Intellectual property strategy

Types of Intellectual property

Maximize protection of your intellectual property (IP) by strategically employing patents, trademarks, copyrights, and trade secrets.  

In theory, the different categories of IP (utility patents, provisional patents, design patents, copyrights, trademarks, and trade secrets) are distinct. However, in practice, these can somewhat overlap. Each is a type of IP protection tool. Sometimes one tool is clearly superior.  Sometimes more than one tool will work. But using the wrong tool can produce unsatisfactory results.

Patents (utility patents) cover useful, original, and not obvious ideas for gadgets, physical objects, compositions of matter (e.g. drugs), and the like. These must be filed, carefully reviewed, and ultimately disclosed to the public. They can last for up to 20 years if maintenance fees are paid.

Provisional patents are essentially a short-lived (1-year) first draft of a utility patent.

Patents (design patents) cover the ornamental appearance of a functional item. These also must be filed, reviewed, and ultimately disclosed to the public. These last for 15 years, maintenance fees not required.

Copyrights cover original written material, music, images, movies, and the like. These can last over a lifetime (e.g. lifetime of the author plus 70 years) after initial publication. Registration not initially required, but eventually needed to enforce rights.

Trademarks cover the words, symbols, or packaging associated with certain classes of products and services in commerce.  Registration, disclosure to the public, and review required. These have no lifetime limit, so long as the owner periodically sends in proof of continued use in commerce.

Trade Secrets cover undisclosed commercially useful information not generally known to the public or trade. These can include unpatentable items such as recipes, as well as un-copyrightable items such as lists. No lifetime limit, provided that the secret does not get exposed.

Sometimes it is possible to get better protection by handling the IP under multiple categories. Examples include:

  • Using a non-publication request to keep the IP secret while pursuing a US patent
  • Converting a utility patent drawing to a later design patent
  • Filing user interface IP as a utility patent, design patent, and copyright
  • Filing a distinctive design as both a design patent and a trademark
  • Filing a distinctive image (or fragment of literature) as both a copyright and a trademark

There are some tricky aspects to the multiple category approach as well, these include:

  • Cases where international IP rules are different from US rules
  • Trying to use a provisional patent for a later design patent
  • Shifting copyright (non-functional) vs patent (functional) and design patent (ornamental appearance of functional item) distinctions
  • Competitors using your assertions for one IP category against another IP category

So “mind the gap”, but it pays to think broadly and strategically here.

Trade Secrets

secrets
“Sshh” by Deborah Azzopradi

Consider trade secrets, especially when your commercially important secrets are unsuitable for patent or copyright protection.

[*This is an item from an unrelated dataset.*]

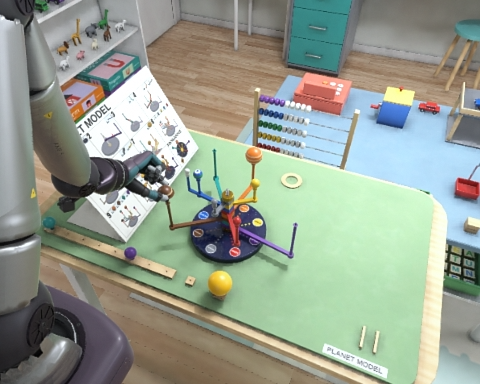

Consider the formula for Coca-Cola and its “natural flavorings”, which dates back over 100 years.  Even if the formula could have been patented (unlikely), the patent would be long expired.  The formula might not be even eligible for copyright since it is a list.  In any event, a copyright by now would be both expired and useless since a copyright is only for the printed words.  However as a closely guarded trade secret, the formula remains valuable (the trademark, of course, is almost priceless).

In addition to recipes, trade secrets can include production methods, marketing methods, computer software, and the like. Pretty much any information that gives a business competitive advantage, and is not generally known, is a potential trade secret.

Trade secret protection is very narrow – unless you can prove to a court that you carefully guarded the secret, and someone with access to the secret then misappropriated the secret, you are out of luck. If someone figures out the secret by other means (e.g. reverse engineering), there is no protection, even for Coca-Cola.

However if you can convince the court that trade secret theft occurred, you can request injunctions (e.g. block disclosure), damages (your economic harm caused by the theft), and possibly even seizure of materials and/or attorney fees.

Until recently, trade secrets were only handled at the state level.  However in May 2016, the federal Defend Trade Secrets Act of 2016 (DTSA) was signed into law.  Trade secret theft can now be handled in either state or federal court. Trade secret theft can now be charged under both civil and even criminal law.

So if you are doing a startup, think about which of your non-commonly known information gives you a competitive edge. Where appropriate, apply for patents and trademarks, and register copyrights to prove copyright ownership.  For the rest, although some disclosure may be required for marketing and fund-raising, try to limit this disclosure, and take positive steps (e.g. restriction of access, nondisclosure agreements) to preserve not-generally-known information that is competitively important.